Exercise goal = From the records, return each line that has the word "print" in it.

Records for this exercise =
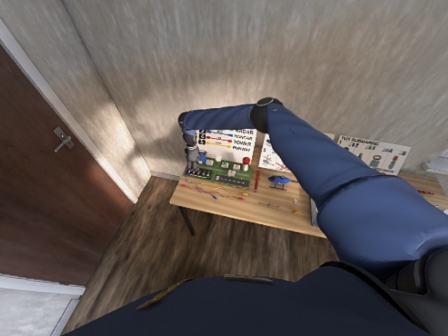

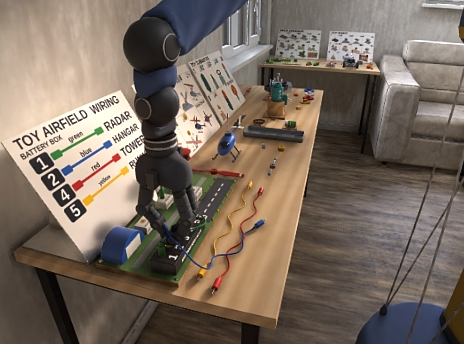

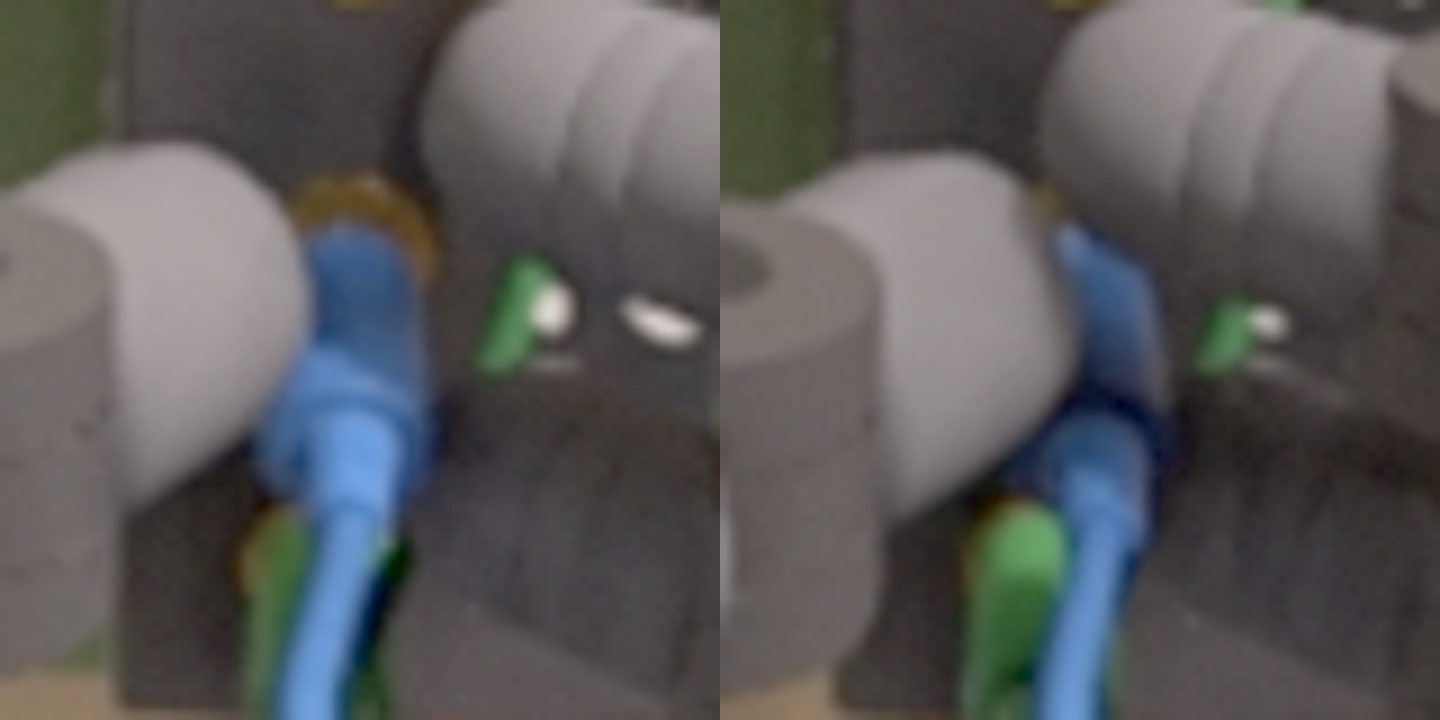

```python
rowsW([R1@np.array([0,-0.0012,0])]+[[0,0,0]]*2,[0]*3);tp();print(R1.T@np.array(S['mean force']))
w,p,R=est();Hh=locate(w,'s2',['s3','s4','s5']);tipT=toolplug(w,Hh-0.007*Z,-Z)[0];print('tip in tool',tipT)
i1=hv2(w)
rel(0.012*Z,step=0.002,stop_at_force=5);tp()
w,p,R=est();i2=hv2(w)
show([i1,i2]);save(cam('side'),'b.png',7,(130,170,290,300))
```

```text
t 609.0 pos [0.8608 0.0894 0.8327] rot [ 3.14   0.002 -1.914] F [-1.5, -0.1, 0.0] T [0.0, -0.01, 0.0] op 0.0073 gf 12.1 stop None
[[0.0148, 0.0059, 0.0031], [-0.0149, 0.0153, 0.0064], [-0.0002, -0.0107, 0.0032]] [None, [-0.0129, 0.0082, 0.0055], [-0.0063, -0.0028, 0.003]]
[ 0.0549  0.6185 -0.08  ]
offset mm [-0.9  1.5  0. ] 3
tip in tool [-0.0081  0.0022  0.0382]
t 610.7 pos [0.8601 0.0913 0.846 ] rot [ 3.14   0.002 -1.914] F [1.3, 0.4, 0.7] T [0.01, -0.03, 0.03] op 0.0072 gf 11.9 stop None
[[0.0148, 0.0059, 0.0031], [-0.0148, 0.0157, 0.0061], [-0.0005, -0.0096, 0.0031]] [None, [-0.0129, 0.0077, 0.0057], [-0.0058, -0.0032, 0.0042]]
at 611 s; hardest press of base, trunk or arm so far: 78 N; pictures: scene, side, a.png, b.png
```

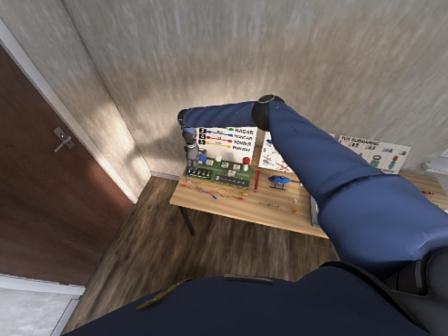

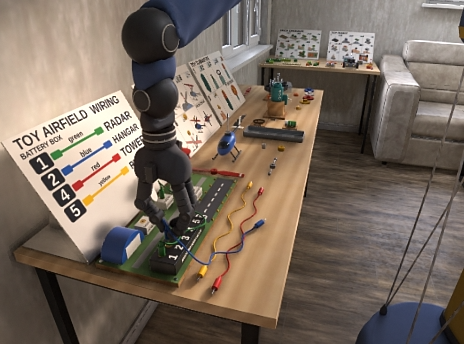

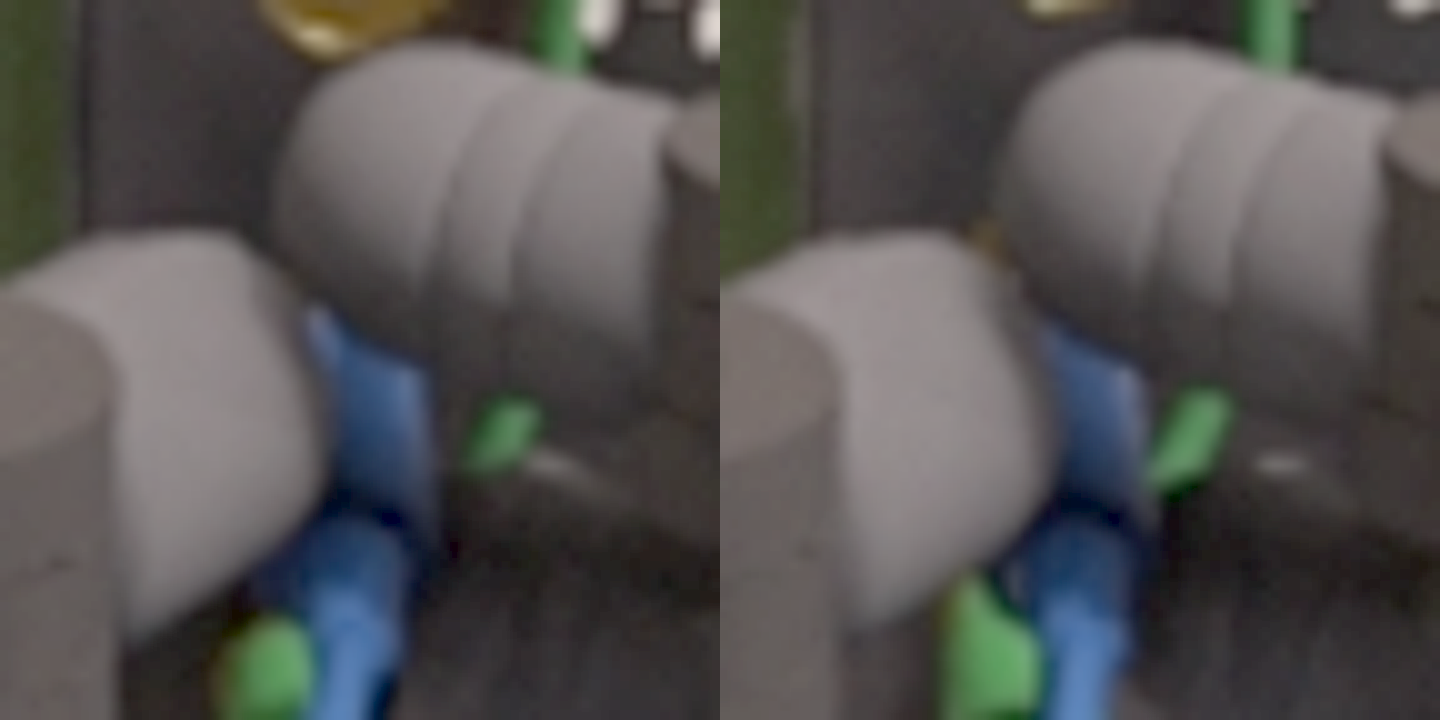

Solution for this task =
rowsW([R1@np.array([0,-0.0012,0])]+[[0,0,0]]*2,[0]*3);tp();print(R1.T@np.array(S['mean force']))
w,p,R=est();Hh=locate(w,'s2',['s3','s4','s5']);tipT=toolplug(w,Hh-0.007*Z,-Z)[0];print('tip in tool',tipT)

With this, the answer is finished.